La loi Hadopi, rebaptisée "Loi Création et Internet", prévoit de mettre en place une Haute Autorité chargée d'avertir d'abord et de sanctionner ensuite les internautes qui ne respecteraient pas les droits d'auteur sur Internet. Selon un sondage réalisé récemment par l'industrie, 74 % des Français seraient favorables à ce système de riposte graduée plutôt qu'à la loi actuelle. Numerama liste 10 raisons non exhaustives pour lesquelles il est impératif de rejeter la loi Hadopi. Piratez-les sur votre blog, sur les forums et dans vos mails !
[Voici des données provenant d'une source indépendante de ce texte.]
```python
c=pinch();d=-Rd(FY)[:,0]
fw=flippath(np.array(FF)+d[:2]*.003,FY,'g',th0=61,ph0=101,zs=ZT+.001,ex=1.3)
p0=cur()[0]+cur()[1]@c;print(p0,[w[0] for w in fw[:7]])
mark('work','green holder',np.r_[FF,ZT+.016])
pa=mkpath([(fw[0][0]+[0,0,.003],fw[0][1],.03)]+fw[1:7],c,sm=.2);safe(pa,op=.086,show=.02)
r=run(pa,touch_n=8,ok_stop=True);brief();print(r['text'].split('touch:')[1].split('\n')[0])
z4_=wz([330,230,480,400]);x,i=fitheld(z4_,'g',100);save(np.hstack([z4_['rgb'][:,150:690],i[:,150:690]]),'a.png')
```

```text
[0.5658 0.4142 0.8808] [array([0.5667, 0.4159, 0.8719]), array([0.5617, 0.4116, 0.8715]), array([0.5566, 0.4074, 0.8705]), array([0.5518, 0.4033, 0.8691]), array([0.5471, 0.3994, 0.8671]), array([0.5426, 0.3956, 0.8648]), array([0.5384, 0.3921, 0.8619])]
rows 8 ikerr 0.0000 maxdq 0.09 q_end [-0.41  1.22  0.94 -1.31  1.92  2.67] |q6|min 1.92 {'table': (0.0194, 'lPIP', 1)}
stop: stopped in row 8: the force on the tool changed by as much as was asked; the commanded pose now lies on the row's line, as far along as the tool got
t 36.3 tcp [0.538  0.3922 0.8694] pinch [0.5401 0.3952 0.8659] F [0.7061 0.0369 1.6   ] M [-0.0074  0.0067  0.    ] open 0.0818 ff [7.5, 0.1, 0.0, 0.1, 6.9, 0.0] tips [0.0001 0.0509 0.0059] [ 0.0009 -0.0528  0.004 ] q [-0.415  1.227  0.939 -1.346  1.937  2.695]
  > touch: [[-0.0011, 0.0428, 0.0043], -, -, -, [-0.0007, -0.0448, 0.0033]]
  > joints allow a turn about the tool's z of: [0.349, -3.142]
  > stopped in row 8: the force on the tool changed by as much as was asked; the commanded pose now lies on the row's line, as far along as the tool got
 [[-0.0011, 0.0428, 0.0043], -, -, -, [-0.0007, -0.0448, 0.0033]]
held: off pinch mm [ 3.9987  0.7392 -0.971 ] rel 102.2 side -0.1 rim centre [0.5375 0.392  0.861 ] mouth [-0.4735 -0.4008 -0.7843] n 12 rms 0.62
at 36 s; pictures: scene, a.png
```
1. Elle ne vise pas les pirates !

La loi ne sanctionne pas le fait de télécharger ou de mettre à disposition sans autorisation des oeuvres protégées par le droit d'auteur. Elle crée en fait un nouveau délit, le "fait, pour la personne titulaire d'un accès à des services de communication au public en ligne (un accès à Internet, ndlr), de ne pas veiller, de manière répétée, à ce que cet accès ne fasse pas l'objet d'une utilisation à des fins de reproduction, de représentation, de mise à disposition ou de communication au public d'oeuvres ou d'objets protégés par un droit d'auteur ou par un droit voisin sans l'autorisation des titulaires de droits lorsqu'elle est requise". Or pour vérifier que l'abonné n'a pas "veillé" à ce que son accès ne soit pas utilisé pour pirater, la Haute Autorité ne pourra s'en remettre qu'à une seule présomption : le fait que l'accès a été en fait utilisé pour pirater. Peu importe que ça soit par l'abonné lui-même ou par ses enfants, son ex-compagne ou un voisin de passage. La loi crée donc une responsabilité du fait d'autrui qui serait une première dans le système juridique français. L'article 1384 du code civil prévoit bien la responsabilité du fait d'autrui, mais uniquement dans des cas où le tiers coupable est jugé incapable (les mineurs par exemple), ou est placé dans une situation de subordination par rapport à son responsable.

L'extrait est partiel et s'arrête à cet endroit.